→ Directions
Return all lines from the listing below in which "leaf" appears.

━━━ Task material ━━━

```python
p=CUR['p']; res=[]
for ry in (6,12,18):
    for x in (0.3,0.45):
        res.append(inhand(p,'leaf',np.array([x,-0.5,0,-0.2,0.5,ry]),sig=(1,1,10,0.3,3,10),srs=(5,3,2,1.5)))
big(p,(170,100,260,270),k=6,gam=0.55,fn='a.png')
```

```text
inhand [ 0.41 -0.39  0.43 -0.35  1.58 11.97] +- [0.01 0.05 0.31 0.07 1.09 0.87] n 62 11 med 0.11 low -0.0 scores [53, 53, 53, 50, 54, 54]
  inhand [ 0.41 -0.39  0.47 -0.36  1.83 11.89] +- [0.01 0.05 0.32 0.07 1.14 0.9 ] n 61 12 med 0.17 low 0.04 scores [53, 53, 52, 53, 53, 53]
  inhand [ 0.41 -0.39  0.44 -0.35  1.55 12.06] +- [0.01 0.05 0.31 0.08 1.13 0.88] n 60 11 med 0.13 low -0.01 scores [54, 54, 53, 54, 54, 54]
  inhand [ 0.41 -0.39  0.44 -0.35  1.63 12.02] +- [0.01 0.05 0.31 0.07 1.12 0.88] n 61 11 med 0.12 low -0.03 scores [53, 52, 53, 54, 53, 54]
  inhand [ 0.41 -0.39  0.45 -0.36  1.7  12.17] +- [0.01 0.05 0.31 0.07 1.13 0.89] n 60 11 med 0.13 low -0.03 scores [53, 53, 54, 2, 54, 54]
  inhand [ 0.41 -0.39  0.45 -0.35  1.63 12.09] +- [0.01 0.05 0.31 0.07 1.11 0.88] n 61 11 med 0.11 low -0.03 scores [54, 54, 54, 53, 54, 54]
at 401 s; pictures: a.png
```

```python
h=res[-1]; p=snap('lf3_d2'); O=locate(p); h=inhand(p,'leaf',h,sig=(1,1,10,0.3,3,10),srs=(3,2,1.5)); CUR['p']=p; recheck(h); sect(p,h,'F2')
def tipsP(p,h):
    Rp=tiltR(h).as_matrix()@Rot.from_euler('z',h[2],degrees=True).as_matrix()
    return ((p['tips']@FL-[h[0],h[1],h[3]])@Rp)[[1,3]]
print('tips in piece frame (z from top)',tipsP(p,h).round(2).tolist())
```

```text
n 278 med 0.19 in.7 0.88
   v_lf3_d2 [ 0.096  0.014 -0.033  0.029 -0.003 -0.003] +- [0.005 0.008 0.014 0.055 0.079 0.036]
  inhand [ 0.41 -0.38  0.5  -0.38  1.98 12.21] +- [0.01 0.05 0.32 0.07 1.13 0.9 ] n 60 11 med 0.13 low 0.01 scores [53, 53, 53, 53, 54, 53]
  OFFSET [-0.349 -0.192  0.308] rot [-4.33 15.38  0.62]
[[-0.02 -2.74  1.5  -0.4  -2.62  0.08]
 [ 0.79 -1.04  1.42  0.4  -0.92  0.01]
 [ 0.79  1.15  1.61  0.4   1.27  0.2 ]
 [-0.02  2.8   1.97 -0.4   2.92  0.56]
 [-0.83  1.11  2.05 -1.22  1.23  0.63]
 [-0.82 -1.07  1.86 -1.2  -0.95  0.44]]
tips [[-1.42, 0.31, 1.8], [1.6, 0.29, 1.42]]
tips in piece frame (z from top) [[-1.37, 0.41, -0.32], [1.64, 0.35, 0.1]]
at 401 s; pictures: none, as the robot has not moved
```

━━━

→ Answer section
        res.append(inhand(p,'leaf',np.array([x,-0.5,0,-0.2,0.5,ry]),sig=(1,1,10,0.3,3,10),srs=(5,3,2,1.5)))
h=res[-1]; p=snap('lf3_d2'); O=locate(p); h=inhand(p,'leaf',h,sig=(1,1,10,0.3,3,10),srs=(3,2,1.5)); CUR['p']=p; recheck(h); sect(p,h,'F2')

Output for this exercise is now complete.